Case in point, in the mid 90's a fellow by the name of Richard Syron from the Boston Fed issued a report that laid out a plan to increase homeownership. One of the many recommendations in the report was to aggressively target low-income workers with mortgages. The report, for some reason, came to the conclusion that low-income workers do a better job of paying off their mortgages than middle-income folks. In 2005, Freddie Mac aggressively starts marketing subprime loans. Guess who just became in charge of Freddie Mac... surprise, suprise... Mr. Syron.

People tend to blame the exotic instruments for the mess but the fact is that they were functioning like they were supposed to. The problem was that they were being over-leveraged against a quasi-government backed security so investors went on a binge and created credit default swaps upon credit default swaps against credit default swaps against a government backed subprime based Mortgage backed security. Again we come back to the basic market forces: greed and the risk of losing money. The government interfered in the market and took fear out of the equation and hence investors went on a binge and overleveraged themselves creating a bubble.

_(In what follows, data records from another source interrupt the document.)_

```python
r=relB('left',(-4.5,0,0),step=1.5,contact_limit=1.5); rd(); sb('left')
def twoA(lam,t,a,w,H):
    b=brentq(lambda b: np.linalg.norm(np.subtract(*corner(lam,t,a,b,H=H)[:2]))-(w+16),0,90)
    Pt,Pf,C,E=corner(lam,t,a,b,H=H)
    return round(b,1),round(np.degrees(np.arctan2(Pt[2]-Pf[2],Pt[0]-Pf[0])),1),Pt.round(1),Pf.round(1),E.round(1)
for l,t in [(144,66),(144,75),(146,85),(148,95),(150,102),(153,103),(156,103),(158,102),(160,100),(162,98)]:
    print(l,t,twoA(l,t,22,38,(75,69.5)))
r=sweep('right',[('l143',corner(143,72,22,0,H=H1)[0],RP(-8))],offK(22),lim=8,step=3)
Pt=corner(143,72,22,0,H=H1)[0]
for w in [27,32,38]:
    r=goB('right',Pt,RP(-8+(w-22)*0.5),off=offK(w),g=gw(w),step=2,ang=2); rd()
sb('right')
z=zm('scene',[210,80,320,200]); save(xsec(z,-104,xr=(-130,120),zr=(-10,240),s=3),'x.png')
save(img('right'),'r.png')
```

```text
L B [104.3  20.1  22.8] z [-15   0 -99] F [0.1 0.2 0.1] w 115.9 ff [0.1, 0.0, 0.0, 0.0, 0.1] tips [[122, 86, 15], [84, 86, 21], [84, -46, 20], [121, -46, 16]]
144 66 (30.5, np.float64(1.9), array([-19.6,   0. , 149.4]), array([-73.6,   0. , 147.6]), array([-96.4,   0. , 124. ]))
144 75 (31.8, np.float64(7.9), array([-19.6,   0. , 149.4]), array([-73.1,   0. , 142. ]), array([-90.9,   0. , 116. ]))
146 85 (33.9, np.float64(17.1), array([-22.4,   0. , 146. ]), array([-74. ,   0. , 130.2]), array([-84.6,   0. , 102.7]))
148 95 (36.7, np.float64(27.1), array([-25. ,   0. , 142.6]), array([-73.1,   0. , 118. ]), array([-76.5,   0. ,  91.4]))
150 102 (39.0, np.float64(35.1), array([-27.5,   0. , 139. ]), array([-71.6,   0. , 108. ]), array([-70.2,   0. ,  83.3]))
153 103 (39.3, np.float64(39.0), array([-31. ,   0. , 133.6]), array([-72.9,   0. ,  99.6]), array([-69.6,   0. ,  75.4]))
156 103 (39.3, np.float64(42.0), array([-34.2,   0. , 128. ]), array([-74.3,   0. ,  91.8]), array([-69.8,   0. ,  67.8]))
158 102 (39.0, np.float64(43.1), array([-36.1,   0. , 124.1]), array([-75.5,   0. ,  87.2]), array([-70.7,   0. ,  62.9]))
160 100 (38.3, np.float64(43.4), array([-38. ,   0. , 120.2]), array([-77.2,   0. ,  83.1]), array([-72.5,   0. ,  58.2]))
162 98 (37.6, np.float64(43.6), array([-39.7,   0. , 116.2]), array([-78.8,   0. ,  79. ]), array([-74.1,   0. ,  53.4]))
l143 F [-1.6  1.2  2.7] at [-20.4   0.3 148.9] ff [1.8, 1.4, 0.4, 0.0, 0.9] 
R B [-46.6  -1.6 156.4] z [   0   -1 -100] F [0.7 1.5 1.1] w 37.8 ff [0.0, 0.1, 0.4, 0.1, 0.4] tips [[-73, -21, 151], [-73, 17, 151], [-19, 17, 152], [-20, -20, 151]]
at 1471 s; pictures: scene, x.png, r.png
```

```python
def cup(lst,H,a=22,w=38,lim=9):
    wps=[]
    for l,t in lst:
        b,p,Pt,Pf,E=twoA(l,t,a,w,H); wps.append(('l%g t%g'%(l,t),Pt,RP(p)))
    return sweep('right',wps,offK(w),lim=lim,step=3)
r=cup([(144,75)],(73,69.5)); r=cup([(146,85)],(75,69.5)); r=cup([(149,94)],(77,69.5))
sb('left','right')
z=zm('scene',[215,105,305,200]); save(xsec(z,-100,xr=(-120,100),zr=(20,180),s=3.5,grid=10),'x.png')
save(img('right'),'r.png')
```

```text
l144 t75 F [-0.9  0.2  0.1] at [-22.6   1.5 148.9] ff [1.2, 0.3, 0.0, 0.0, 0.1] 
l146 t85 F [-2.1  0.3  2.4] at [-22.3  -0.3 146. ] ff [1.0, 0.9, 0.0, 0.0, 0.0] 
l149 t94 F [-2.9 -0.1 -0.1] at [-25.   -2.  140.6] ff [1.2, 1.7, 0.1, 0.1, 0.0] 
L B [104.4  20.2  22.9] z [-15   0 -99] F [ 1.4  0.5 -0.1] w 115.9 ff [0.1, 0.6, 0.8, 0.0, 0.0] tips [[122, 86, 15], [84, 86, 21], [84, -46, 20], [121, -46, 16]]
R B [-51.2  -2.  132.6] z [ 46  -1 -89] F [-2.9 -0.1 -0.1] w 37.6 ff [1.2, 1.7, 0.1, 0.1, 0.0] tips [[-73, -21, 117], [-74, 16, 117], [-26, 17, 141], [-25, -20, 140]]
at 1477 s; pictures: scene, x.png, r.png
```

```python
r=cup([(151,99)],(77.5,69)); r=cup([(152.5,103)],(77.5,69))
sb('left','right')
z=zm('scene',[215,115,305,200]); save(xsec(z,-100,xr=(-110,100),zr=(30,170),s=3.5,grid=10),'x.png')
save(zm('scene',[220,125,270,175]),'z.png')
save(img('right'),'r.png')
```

Sadly, the bailout is just propping up this system of this phony-capitalistic system we have. The government is basically instructing the banks to continue to overleverage themselves by handing out more and more credit. Which in-turn encourages people to go out and spend the credit they have, which in turn causes mal-investment which will eventually lead to another bubble... repeat ad-infinitum. The day of reckoning for this phony-credit based economy is near and the more the government encourages this reckless behavior in the market, the worst the problem is going to become. What needs to happen is for the market to correct itself... sure there will be pain but it will force the banks to make their lending standards stronger and hence force the American consumer to spend within its means.

Please, the "free market" is a joke to a certain extent. The government needs to intervene, in many cases, because the abusiveness of the system to those without capital and without the ability to defend themselves.

As far as the banks keeping levered, the leverage ratio for almost all of the banks have come down from 30-40x to 10-15x.